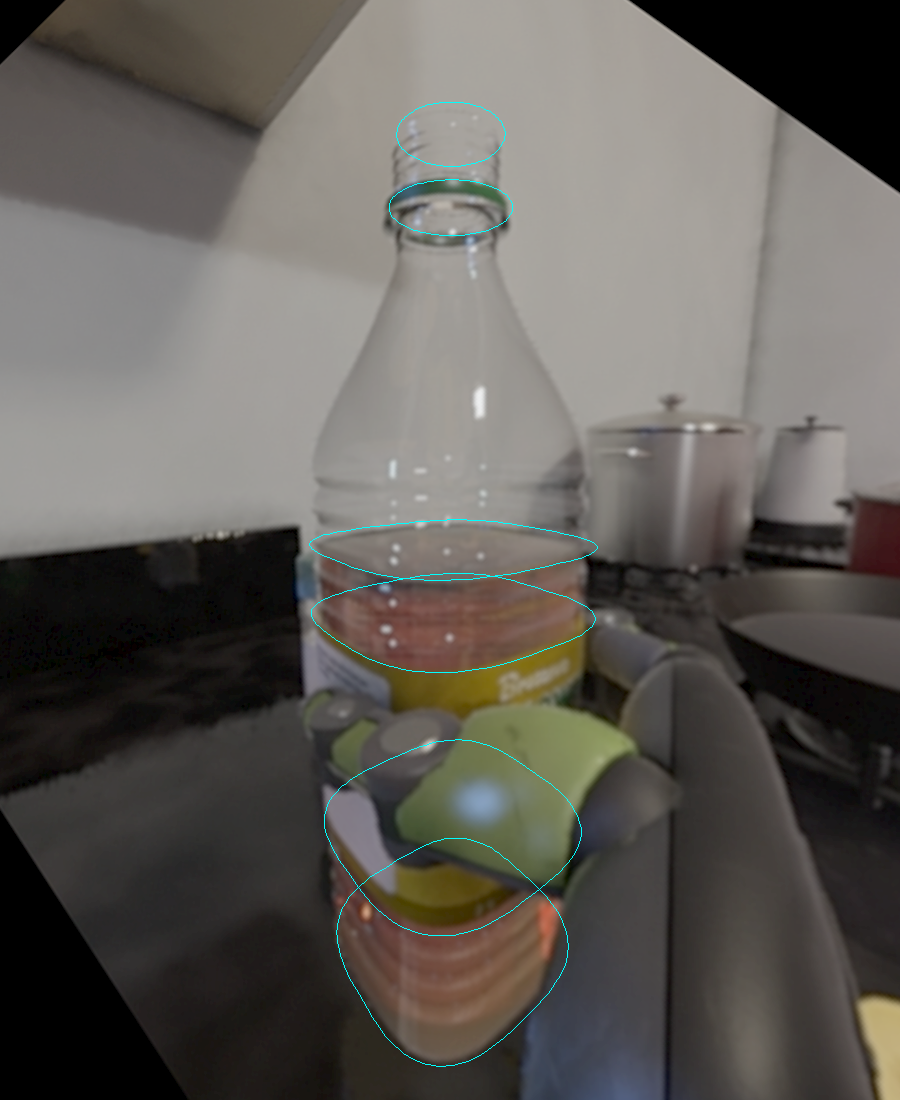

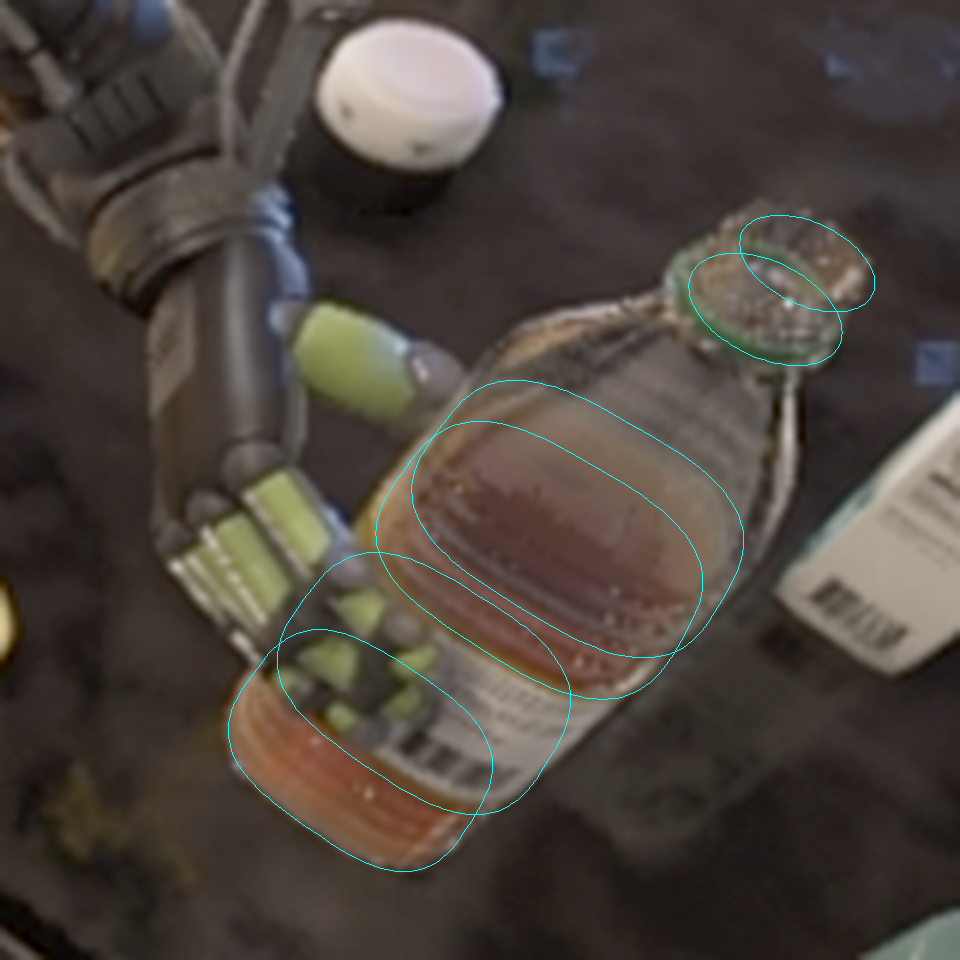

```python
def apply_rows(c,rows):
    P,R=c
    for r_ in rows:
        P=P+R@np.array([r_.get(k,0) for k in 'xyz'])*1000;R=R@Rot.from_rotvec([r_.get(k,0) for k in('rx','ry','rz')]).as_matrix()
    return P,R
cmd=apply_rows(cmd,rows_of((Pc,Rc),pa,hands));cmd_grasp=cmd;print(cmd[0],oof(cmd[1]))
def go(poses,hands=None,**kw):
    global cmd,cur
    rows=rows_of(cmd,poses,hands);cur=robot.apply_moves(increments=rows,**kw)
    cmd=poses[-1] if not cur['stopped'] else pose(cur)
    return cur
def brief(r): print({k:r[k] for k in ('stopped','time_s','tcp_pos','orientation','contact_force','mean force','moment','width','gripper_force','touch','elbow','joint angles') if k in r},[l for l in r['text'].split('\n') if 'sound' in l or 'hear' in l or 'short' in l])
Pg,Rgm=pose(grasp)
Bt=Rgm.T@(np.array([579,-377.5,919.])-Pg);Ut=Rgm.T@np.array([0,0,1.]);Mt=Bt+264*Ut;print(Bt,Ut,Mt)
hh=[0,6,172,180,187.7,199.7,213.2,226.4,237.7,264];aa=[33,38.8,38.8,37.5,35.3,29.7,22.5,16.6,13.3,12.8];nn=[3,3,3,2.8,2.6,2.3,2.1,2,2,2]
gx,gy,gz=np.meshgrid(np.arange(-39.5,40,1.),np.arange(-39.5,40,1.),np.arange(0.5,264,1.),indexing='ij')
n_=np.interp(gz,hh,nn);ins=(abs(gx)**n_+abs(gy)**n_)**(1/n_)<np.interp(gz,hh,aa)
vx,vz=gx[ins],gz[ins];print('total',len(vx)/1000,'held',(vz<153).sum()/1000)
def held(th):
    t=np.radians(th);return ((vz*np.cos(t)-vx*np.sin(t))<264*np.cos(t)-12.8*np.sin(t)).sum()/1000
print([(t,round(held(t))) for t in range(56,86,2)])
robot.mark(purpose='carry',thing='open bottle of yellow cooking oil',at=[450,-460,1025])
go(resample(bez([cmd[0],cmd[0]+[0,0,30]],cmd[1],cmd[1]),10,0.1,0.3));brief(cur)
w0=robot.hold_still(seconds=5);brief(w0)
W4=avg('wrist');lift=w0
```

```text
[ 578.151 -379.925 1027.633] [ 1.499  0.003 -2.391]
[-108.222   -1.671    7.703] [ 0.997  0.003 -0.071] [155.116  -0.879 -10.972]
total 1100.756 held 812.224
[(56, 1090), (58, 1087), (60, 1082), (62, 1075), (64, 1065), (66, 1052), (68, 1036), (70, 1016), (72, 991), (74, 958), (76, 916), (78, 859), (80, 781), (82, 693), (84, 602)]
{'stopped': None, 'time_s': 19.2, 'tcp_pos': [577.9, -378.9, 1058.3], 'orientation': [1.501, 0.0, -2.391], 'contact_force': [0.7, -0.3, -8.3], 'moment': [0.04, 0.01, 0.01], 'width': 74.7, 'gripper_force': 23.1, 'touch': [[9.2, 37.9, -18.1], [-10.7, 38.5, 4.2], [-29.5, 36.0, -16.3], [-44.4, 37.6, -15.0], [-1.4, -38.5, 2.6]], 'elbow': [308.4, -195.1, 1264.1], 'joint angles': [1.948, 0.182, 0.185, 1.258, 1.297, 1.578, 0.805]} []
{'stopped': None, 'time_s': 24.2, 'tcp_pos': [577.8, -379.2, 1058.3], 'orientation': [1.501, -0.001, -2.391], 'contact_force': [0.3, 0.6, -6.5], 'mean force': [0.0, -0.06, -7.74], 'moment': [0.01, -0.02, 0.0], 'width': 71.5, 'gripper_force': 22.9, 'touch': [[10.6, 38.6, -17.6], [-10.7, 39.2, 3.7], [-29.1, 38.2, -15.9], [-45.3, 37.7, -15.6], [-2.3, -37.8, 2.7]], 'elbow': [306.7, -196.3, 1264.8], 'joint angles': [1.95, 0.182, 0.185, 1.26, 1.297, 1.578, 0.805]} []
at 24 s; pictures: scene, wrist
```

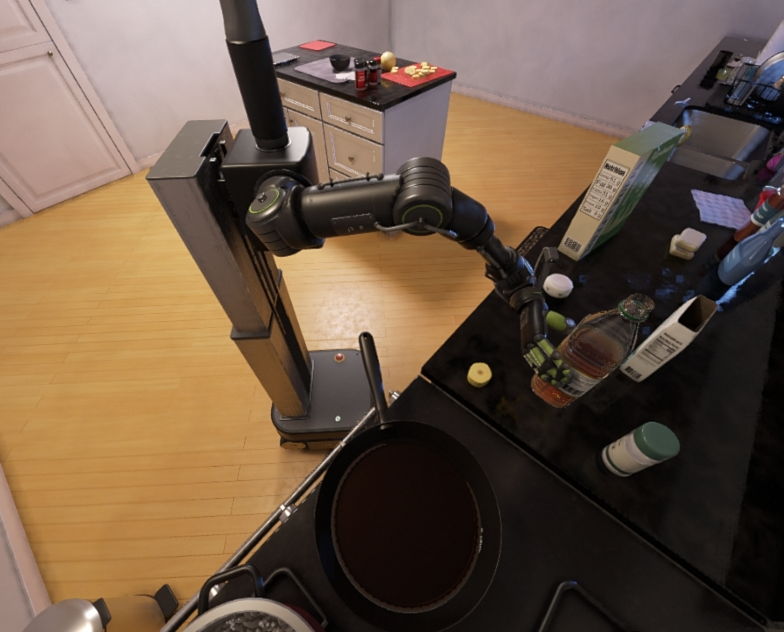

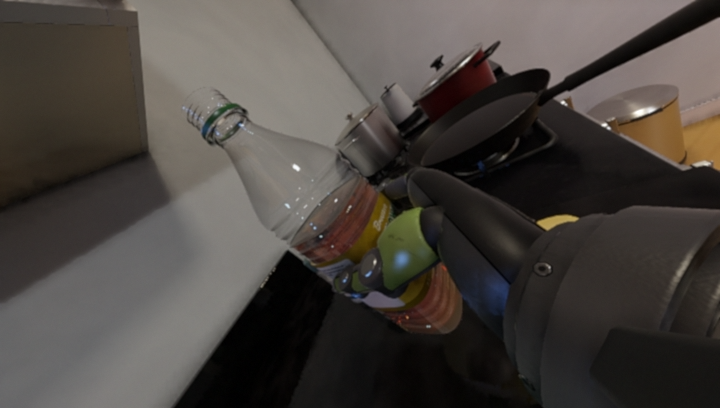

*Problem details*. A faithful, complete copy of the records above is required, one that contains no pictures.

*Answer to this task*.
```python
def apply_rows(c,rows):
    P,R=c
    for r_ in rows:
        P=P+R@np.array([r_.get(k,0) for k in 'xyz'])*1000;R=R@Rot.from_rotvec([r_.get(k,0) for k in('rx','ry','rz')]).as_matrix()
    return P,R
cmd=apply_rows(cmd,rows_of((Pc,Rc),pa,hands));cmd_grasp=cmd;print(cmd[0],oof(cmd[1]))
def go(poses,hands=None,**kw):
    global cmd,cur
    rows=rows_of(cmd,poses,hands);cur=robot.apply_moves(increments=rows,**kw)
    cmd=poses[-1] if not cur['stopped'] else pose(cur)
    return cur
def brief(r): print({k:r[k] for k in ('stopped','time_s','tcp_pos','orientation','contact_force','mean force','moment','width','gripper_force','touch','elbow','joint angles') if k in r},[l for l in r['text'].split('\n') if 'sound' in l or 'hear' in l or 'short' in l])
Pg,Rgm=pose(grasp)
Bt=Rgm.T@(np.array([579,-377.5,919.])-Pg);Ut=Rgm.T@np.array([0,0,1.]);Mt=Bt+264*Ut;print(Bt,Ut,Mt)
hh=[0,6,172,180,187.7,199.7,213.2,226.4,237.7,264];aa=[33,38.8,38.8,37.5,35.3,29.7,22.5,16.6,13.3,12.8];nn=[3,3,3,2.8,2.6,2.3,2.1,2,2,2]
gx,gy,gz=np.meshgrid(np.arange(-39.5,40,1.),np.arange(-39.5,40,1.),np.arange(0.5,264,1.),indexing='ij')
n_=np.interp(gz,hh,nn);ins=(abs(gx)**n_+abs(gy)**n_)**(1/n_)<np.interp(gz,hh,aa)
vx,vz=gx[ins],gz[ins];print('total',len(vx)/1000,'held',(vz<153).sum()/1000)
def held(th):
    t=np.radians(th);return ((vz*np.cos(t)-vx*np.sin(t))<264*np.cos(t)-12.8*np.sin(t)).sum()/1000
print([(t,round(held(t))) for t in range(56,86,2)])
robot.mark(purpose='carry',thing='open bottle of yellow cooking oil',at=[450,-460,1025])
go(resample(bez([cmd[0],cmd[0]+[0,0,30]],cmd[1],cmd[1]),10,0.1,0.3));brief(cur)
w0=robot.hold_still(seconds=5);brief(w0)
W4=avg('wrist');lift=w0
```

```text
[ 578.151 -379.925 1027.633] [ 1.499  0.003 -2.391]
[-108.222   -1.671    7.703] [ 0.997  0.003 -0.071] [155.116  -0.879 -10.972]
total 1100.756 held 812.224
[(56, 1090), (58, 1087), (60, 1082), (62, 1075), (64, 1065), (66, 1052), (68, 1036), (70, 1016), (72, 991), (74, 958), (76, 916), (78, 859), (80, 781), (82, 693), (84, 602)]
{'stopped': None, 'time_s': 19.2, 'tcp_pos': [577.9, -378.9, 1058.3], 'orientation': [1.501, 0.0, -2.391], 'contact_force': [0.7, -0.3, -8.3], 'moment': [0.04, 0.01, 0.01], 'width': 74.7, 'gripper_force': 23.1, 'touch': [[9.2, 37.9, -18.1], [-10.7, 38.5, 4.2], [-29.5, 36.0, -16.3], [-44.4, 37.6, -15.0], [-1.4, -38.5, 2.6]], 'elbow': [308.4, -195.1, 1264.1], 'joint angles': [1.948, 0.182, 0.185, 1.258, 1.297, 1.578, 0.805]} []
{'stopped': None, 'time_s': 24.2, 'tcp_pos': [577.8, -379.2, 1058.3], 'orientation': [1.501, -0.001, -2.391], 'contact_force': [0.3, 0.6, -6.5], 'mean force': [0.0, -0.06, -7.74], 'moment': [0.01, -0.02, 0.0], 'width': 71.5, 'gripper_force': 22.9, 'touch': [[10.6, 38.6, -17.6], [-10.7, 39.2, 3.7], [-29.1, 38.2, -15.9], [-45.3, 37.7, -15.6], [-2.3, -37.8, 2.7]], 'elbow': [306.7, -196.3, 1264.8], 'joint angles': [1.95, 0.182, 0.185, 1.26, 1.297, 1.578, 0.805]} []
at 24 s; pictures: scene, wrist
```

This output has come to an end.